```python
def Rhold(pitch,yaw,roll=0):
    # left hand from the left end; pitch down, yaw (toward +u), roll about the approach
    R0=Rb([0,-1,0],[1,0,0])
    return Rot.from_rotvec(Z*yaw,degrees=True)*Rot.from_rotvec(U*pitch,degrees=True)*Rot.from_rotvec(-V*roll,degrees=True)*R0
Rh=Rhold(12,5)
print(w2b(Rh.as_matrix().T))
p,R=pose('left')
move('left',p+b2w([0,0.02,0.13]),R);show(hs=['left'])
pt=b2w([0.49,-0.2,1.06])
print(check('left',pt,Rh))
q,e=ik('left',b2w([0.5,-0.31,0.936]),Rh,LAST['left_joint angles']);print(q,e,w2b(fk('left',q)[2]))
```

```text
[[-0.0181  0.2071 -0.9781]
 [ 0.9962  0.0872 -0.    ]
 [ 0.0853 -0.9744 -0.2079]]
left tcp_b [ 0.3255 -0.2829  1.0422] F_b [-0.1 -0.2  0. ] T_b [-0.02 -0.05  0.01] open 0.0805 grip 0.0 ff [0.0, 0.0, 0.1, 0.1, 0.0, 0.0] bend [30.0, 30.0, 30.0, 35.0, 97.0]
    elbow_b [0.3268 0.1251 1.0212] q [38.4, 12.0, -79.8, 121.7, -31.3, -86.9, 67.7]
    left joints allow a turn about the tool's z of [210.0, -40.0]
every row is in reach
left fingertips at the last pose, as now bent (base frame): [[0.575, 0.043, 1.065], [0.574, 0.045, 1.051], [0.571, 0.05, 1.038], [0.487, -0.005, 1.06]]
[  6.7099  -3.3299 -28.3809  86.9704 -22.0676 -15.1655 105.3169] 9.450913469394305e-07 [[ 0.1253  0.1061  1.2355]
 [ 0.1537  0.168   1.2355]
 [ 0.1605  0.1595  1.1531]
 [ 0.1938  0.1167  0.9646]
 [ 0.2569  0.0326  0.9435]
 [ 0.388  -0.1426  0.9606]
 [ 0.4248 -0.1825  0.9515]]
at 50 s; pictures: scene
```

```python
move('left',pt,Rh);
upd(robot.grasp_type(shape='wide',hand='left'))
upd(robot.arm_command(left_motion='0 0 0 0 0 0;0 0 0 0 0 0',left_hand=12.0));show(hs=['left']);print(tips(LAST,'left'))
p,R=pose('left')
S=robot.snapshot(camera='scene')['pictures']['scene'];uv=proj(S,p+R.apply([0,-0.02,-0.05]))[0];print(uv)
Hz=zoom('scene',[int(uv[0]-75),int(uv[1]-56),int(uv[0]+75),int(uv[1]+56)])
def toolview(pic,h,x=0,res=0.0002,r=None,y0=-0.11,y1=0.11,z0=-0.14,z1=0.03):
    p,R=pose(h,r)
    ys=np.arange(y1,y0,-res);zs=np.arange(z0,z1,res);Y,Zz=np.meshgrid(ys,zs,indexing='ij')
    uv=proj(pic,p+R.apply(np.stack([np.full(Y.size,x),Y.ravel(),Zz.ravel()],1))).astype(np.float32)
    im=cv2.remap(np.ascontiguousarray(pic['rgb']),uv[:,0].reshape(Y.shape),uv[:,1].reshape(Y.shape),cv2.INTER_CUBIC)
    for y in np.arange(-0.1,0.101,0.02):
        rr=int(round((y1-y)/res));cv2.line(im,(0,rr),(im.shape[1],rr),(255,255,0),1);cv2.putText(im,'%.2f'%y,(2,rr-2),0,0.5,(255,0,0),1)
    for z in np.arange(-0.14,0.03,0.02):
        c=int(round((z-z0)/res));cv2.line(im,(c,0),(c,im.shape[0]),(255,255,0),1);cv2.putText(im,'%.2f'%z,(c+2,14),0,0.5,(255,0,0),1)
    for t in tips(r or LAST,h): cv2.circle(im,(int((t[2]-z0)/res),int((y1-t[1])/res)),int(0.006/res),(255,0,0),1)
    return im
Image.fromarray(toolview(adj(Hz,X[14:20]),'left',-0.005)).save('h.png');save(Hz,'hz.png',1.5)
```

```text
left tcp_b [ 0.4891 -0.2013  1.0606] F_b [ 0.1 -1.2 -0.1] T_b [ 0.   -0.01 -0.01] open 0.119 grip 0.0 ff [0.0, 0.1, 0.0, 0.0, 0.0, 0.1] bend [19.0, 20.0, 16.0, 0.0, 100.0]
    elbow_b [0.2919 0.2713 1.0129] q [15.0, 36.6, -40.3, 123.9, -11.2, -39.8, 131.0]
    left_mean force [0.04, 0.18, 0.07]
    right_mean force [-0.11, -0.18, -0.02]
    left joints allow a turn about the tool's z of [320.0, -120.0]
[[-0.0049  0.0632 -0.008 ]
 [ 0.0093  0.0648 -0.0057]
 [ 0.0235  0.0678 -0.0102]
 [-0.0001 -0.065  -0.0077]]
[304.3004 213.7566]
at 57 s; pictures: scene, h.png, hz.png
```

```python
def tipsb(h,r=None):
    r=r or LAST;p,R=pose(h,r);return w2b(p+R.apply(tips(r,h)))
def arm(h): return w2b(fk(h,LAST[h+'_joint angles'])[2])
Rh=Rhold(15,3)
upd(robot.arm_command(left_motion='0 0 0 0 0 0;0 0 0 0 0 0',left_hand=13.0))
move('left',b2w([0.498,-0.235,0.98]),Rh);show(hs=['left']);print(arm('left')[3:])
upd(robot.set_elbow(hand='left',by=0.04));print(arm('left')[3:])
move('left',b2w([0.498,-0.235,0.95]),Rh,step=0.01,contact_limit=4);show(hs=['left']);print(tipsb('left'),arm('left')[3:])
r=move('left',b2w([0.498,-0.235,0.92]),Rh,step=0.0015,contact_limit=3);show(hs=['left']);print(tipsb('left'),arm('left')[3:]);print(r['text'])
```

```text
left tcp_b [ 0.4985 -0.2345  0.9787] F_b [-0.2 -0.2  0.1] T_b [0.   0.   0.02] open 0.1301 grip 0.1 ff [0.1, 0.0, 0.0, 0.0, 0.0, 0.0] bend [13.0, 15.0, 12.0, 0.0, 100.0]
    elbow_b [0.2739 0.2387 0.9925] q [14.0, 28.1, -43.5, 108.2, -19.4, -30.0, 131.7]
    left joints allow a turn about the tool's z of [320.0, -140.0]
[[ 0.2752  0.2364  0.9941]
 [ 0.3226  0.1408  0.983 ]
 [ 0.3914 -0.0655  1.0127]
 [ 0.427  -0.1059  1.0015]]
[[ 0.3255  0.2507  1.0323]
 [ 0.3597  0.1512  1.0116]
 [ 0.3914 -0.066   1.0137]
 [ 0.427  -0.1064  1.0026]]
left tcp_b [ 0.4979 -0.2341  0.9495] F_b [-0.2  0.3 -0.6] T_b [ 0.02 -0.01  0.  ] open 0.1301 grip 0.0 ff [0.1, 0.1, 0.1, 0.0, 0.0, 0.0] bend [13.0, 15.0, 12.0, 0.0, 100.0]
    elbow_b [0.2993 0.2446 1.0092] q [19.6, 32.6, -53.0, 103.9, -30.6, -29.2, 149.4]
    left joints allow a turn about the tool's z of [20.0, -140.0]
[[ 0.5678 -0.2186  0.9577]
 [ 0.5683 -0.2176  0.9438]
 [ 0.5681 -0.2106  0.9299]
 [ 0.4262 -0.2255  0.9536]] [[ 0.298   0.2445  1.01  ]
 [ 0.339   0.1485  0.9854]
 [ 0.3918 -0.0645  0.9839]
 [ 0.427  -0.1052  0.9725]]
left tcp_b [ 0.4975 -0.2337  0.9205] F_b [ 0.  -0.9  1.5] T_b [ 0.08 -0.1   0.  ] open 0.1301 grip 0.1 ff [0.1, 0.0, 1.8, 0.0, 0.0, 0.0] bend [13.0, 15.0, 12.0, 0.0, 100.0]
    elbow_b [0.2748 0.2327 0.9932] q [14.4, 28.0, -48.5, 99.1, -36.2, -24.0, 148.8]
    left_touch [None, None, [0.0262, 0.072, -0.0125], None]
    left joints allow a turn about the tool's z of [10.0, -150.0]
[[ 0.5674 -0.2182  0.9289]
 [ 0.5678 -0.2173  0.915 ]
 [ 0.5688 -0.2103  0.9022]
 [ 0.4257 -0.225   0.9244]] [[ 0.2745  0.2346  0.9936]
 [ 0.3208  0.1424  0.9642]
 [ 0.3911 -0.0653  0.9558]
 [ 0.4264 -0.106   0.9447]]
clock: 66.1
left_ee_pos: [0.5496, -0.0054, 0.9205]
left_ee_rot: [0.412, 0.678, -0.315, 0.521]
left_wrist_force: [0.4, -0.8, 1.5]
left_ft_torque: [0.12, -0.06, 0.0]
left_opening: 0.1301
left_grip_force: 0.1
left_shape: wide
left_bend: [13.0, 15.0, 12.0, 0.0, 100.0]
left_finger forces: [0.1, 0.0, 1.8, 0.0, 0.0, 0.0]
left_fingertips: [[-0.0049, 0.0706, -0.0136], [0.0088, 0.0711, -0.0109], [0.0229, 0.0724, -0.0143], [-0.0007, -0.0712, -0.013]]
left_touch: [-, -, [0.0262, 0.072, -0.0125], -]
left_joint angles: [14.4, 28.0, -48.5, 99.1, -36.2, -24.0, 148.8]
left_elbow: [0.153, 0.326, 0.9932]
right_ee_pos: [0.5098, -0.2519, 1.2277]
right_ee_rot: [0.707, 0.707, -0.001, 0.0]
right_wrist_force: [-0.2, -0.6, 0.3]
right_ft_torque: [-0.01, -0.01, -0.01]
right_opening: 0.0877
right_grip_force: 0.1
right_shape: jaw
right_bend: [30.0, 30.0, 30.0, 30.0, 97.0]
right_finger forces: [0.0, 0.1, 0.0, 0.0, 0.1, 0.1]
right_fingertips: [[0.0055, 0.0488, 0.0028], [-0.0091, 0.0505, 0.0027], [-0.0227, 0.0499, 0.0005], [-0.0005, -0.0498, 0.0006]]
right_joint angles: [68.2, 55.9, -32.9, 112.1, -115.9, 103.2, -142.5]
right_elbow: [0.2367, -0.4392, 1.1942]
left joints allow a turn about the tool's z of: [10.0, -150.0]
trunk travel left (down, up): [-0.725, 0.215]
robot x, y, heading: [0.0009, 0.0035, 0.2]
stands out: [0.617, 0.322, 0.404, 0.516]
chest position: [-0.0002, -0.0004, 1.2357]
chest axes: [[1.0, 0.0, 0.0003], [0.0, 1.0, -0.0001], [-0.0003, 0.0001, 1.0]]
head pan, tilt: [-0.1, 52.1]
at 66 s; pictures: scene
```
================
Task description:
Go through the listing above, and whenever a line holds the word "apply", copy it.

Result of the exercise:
S=robot.snapshot(camera='scene')['pictures']['scene'];uv=proj(S,p+R.apply([0,-0.02,-0.05]))[0];print(uv)
    uv=proj(pic,p+R.apply(np.stack([np.full(Y.size,x),Y.ravel(),Zz.ravel()],1))).astype(np.float32)
    r=r or LAST;p,R=pose(h,r);return w2b(p+R.apply(tips(r,h)))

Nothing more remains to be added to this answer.